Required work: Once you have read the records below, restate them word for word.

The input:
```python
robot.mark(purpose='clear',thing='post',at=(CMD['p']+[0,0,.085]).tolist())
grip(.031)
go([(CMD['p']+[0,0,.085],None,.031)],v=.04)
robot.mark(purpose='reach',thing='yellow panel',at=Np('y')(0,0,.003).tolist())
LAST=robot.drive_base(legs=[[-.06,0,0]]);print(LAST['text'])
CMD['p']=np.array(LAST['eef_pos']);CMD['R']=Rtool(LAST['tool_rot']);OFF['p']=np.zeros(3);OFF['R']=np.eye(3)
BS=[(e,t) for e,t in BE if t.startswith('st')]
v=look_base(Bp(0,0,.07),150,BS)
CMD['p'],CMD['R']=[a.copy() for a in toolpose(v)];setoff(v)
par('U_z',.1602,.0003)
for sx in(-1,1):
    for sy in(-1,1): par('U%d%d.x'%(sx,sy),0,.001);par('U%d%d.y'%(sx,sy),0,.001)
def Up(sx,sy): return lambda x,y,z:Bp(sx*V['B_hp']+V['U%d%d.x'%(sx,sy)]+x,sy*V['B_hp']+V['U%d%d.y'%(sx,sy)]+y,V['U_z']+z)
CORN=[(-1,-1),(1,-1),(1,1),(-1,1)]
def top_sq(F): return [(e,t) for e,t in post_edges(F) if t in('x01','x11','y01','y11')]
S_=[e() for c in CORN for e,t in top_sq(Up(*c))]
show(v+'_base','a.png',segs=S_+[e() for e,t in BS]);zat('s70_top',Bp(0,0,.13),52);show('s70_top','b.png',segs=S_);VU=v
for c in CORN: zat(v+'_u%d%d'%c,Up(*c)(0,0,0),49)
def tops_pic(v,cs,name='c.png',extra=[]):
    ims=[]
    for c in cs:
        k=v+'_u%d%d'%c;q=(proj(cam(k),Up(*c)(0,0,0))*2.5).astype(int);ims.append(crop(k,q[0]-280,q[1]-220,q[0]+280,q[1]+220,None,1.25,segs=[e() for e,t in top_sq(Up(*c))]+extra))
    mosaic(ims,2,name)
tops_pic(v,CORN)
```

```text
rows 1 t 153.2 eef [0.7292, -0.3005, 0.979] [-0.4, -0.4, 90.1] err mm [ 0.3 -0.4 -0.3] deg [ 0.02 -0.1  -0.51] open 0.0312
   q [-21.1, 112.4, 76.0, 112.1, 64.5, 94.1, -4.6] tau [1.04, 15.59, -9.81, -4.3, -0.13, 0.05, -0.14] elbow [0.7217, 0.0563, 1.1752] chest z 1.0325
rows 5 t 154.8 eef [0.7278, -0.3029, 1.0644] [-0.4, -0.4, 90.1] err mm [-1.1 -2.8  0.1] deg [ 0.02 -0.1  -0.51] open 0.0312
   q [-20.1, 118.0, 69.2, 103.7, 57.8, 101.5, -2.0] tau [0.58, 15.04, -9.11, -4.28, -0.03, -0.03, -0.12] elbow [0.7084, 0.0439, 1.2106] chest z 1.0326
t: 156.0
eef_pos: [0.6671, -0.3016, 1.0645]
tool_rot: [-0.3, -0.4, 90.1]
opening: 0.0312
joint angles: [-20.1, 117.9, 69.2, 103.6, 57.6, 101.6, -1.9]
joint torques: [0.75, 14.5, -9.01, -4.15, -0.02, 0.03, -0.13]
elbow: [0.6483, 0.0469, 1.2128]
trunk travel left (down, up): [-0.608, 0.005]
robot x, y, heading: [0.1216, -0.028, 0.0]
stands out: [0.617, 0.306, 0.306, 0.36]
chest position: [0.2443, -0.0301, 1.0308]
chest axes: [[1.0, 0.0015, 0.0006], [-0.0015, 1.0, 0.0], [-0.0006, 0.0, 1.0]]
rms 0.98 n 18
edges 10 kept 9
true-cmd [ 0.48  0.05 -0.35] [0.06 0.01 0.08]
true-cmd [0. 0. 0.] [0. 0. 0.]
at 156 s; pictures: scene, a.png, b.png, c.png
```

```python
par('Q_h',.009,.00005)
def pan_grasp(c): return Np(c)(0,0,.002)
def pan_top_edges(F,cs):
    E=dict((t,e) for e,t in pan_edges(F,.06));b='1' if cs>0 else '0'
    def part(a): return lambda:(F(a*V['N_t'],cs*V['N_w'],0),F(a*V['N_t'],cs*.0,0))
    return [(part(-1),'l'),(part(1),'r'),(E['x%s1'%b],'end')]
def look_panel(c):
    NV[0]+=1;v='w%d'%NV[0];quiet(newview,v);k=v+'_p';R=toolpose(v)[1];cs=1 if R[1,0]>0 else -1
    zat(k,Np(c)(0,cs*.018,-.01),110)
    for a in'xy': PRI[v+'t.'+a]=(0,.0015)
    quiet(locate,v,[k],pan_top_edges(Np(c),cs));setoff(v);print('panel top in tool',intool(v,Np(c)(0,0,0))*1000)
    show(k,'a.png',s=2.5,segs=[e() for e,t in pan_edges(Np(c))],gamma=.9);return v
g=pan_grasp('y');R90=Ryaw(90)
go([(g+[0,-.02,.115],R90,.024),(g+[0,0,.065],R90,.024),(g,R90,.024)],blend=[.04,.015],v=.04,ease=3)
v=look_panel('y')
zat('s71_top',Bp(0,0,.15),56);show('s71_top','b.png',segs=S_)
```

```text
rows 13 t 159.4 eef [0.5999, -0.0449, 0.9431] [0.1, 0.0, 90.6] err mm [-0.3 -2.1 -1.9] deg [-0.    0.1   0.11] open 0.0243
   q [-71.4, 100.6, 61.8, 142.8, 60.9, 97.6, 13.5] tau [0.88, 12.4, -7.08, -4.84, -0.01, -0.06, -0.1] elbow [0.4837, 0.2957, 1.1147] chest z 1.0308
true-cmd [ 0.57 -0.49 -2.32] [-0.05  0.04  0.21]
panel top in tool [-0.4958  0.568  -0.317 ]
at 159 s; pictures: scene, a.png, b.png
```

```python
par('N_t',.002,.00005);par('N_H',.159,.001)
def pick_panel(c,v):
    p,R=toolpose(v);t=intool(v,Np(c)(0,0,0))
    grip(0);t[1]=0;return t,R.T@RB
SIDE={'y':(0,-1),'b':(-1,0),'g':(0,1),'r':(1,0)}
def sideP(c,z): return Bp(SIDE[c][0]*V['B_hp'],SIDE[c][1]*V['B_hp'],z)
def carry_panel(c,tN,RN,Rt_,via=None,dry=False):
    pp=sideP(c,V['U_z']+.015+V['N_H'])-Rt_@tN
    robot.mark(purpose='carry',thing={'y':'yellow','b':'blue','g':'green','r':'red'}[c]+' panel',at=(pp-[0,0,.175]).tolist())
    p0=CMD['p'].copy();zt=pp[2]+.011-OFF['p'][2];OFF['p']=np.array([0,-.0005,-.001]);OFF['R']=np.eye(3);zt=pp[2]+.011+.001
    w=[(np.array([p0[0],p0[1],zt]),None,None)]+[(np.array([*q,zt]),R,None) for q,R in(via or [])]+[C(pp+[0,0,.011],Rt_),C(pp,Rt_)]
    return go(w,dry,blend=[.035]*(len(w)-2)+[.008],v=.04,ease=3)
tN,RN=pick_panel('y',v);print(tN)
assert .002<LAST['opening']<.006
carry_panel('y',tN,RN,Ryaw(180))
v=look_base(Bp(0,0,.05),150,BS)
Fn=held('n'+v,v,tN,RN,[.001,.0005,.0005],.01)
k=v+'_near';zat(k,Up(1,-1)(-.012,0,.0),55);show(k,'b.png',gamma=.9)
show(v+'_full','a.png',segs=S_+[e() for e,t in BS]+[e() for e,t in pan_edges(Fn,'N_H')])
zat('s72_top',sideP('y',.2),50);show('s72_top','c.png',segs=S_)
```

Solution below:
```python
robot.mark(purpose='clear',thing='post',at=(CMD['p']+[0,0,.085]).tolist())
grip(.031)
go([(CMD['p']+[0,0,.085],None,.031)],v=.04)
robot.mark(purpose='reach',thing='yellow panel',at=Np('y')(0,0,.003).tolist())
LAST=robot.drive_base(legs=[[-.06,0,0]]);print(LAST['text'])
CMD['p']=np.array(LAST['eef_pos']);CMD['R']=Rtool(LAST['tool_rot']);OFF['p']=np.zeros(3);OFF['R']=np.eye(3)
BS=[(e,t) for e,t in BE if t.startswith('st')]
v=look_base(Bp(0,0,.07),150,BS)
CMD['p'],CMD['R']=[a.copy() for a in toolpose(v)];setoff(v)
par('U_z',.1602,.0003)
for sx in(-1,1):
    for sy in(-1,1): par('U%d%d.x'%(sx,sy),0,.001);par('U%d%d.y'%(sx,sy),0,.001)
def Up(sx,sy): return lambda x,y,z:Bp(sx*V['B_hp']+V['U%d%d.x'%(sx,sy)]+x,sy*V['B_hp']+V['U%d%d.y'%(sx,sy)]+y,V['U_z']+z)
CORN=[(-1,-1),(1,-1),(1,1),(-1,1)]
def top_sq(F): return [(e,t) for e,t in post_edges(F) if t in('x01','x11','y01','y11')]
S_=[e() for c in CORN for e,t in top_sq(Up(*c))]
show(v+'_base','a.png',segs=S_+[e() for e,t in BS]);zat('s70_top',Bp(0,0,.13),52);show('s70_top','b.png',segs=S_);VU=v
for c in CORN: zat(v+'_u%d%d'%c,Up(*c)(0,0,0),49)
def tops_pic(v,cs,name='c.png',extra=[]):
    ims=[]
    for c in cs:
        k=v+'_u%d%d'%c;q=(proj(cam(k),Up(*c)(0,0,0))*2.5).astype(int);ims.append(crop(k,q[0]-280,q[1]-220,q[0]+280,q[1]+220,None,1.25,segs=[e() for e,t in top_sq(Up(*c))]+extra))
    mosaic(ims,2,name)
tops_pic(v,CORN)
```

```text
rows 1 t 153.2 eef [0.7292, -0.3005, 0.979] [-0.4, -0.4, 90.1] err mm [ 0.3 -0.4 -0.3] deg [ 0.02 -0.1  -0.51] open 0.0312
   q [-21.1, 112.4, 76.0, 112.1, 64.5, 94.1, -4.6] tau [1.04, 15.59, -9.81, -4.3, -0.13, 0.05, -0.14] elbow [0.7217, 0.0563, 1.1752] chest z 1.0325
rows 5 t 154.8 eef [0.7278, -0.3029, 1.0644] [-0.4, -0.4, 90.1] err mm [-1.1 -2.8  0.1] deg [ 0.02 -0.1  -0.51] open 0.0312
   q [-20.1, 118.0, 69.2, 103.7, 57.8, 101.5, -2.0] tau [0.58, 15.04, -9.11, -4.28, -0.03, -0.03, -0.12] elbow [0.7084, 0.0439, 1.2106] chest z 1.0326
t: 156.0
eef_pos: [0.6671, -0.3016, 1.0645]
tool_rot: [-0.3, -0.4, 90.1]
opening: 0.0312
joint angles: [-20.1, 117.9, 69.2, 103.6, 57.6, 101.6, -1.9]
joint torques: [0.75, 14.5, -9.01, -4.15, -0.02, 0.03, -0.13]
elbow: [0.6483, 0.0469, 1.2128]
trunk travel left (down, up): [-0.608, 0.005]
robot x, y, heading: [0.1216, -0.028, 0.0]
stands out: [0.617, 0.306, 0.306, 0.36]
chest position: [0.2443, -0.0301, 1.0308]
chest axes: [[1.0, 0.0015, 0.0006], [-0.0015, 1.0, 0.0], [-0.0006, 0.0, 1.0]]
rms 0.98 n 18
edges 10 kept 9
true-cmd [ 0.48  0.05 -0.35] [0.06 0.01 0.08]
true-cmd [0. 0. 0.] [0. 0. 0.]
at 156 s; pictures: scene, a.png, b.png, c.png
```

```python
par('Q_h',.009,.00005)
def pan_grasp(c): return Np(c)(0,0,.002)
def pan_top_edges(F,cs):
    E=dict((t,e) for e,t in pan_edges(F,.06));b='1' if cs>0 else '0'
    def part(a): return lambda:(F(a*V['N_t'],cs*V['N_w'],0),F(a*V['N_t'],cs*.0,0))
    return [(part(-1),'l'),(part(1),'r'),(E['x%s1'%b],'end')]
def look_panel(c):
    NV[0]+=1;v='w%d'%NV[0];quiet(newview,v);k=v+'_p';R=toolpose(v)[1];cs=1 if R[1,0]>0 else -1
    zat(k,Np(c)(0,cs*.018,-.01),110)
    for a in'xy': PRI[v+'t.'+a]=(0,.0015)
    quiet(locate,v,[k],pan_top_edges(Np(c),cs));setoff(v);print('panel top in tool',intool(v,Np(c)(0,0,0))*1000)
    show(k,'a.png',s=2.5,segs=[e() for e,t in pan_edges(Np(c))],gamma=.9);return v
g=pan_grasp('y');R90=Ryaw(90)
go([(g+[0,-.02,.115],R90,.024),(g+[0,0,.065],R90,.024),(g,R90,.024)],blend=[.04,.015],v=.04,ease=3)
v=look_panel('y')
zat('s71_top',Bp(0,0,.15),56);show('s71_top','b.png',segs=S_)
```

```text
rows 13 t 159.4 eef [0.5999, -0.0449, 0.9431] [0.1, 0.0, 90.6] err mm [-0.3 -2.1 -1.9] deg [-0.    0.1   0.11] open 0.0243
   q [-71.4, 100.6, 61.8, 142.8, 60.9, 97.6, 13.5] tau [0.88, 12.4, -7.08, -4.84, -0.01, -0.06, -0.1] elbow [0.4837, 0.2957, 1.1147] chest z 1.0308
true-cmd [ 0.57 -0.49 -2.32] [-0.05  0.04  0.21]
panel top in tool [-0.4958  0.568  -0.317 ]
at 159 s; pictures: scene, a.png, b.png
```

```python
par('N_t',.002,.00005);par('N_H',.159,.001)
def pick_panel(c,v):
    p,R=toolpose(v);t=intool(v,Np(c)(0,0,0))
    grip(0);t[1]=0;return t,R.T@RB
SIDE={'y':(0,-1),'b':(-1,0),'g':(0,1),'r':(1,0)}
def sideP(c,z): return Bp(SIDE[c][0]*V['B_hp'],SIDE[c][1]*V['B_hp'],z)
def carry_panel(c,tN,RN,Rt_,via=None,dry=False):
    pp=sideP(c,V['U_z']+.015+V['N_H'])-Rt_@tN
    robot.mark(purpose='carry',thing={'y':'yellow','b':'blue','g':'green','r':'red'}[c]+' panel',at=(pp-[0,0,.175]).tolist())
    p0=CMD['p'].copy();zt=pp[2]+.011-OFF['p'][2];OFF['p']=np.array([0,-.0005,-.001]);OFF['R']=np.eye(3);zt=pp[2]+.011+.001
    w=[(np.array([p0[0],p0[1],zt]),None,None)]+[(np.array([*q,zt]),R,None) for q,R in(via or [])]+[C(pp+[0,0,.011],Rt_),C(pp,Rt_)]
    return go(w,dry,blend=[.035]*(len(w)-2)+[.008],v=.04,ease=3)
tN,RN=pick_panel('y',v);print(tN)
assert .002<LAST['opening']<.006
carry_panel('y',tN,RN,Ryaw(180))
v=look_base(Bp(0,0,.05),150,BS)
Fn=held('n'+v,v,tN,RN,[.001,.0005,.0005],.01)
k=v+'_near';zat(k,Up(1,-1)(-.012,0,.0),55);show(k,'b.png',gamma=.9)
show(v+'_full','a.png',segs=S_+[e() for e,t in BS]+[e() for e,t in pan_edges(Fn,'N_H')])
zat('s72_top',sideP('y',.2),50);show('s72_top','c.png',segs=S_)
```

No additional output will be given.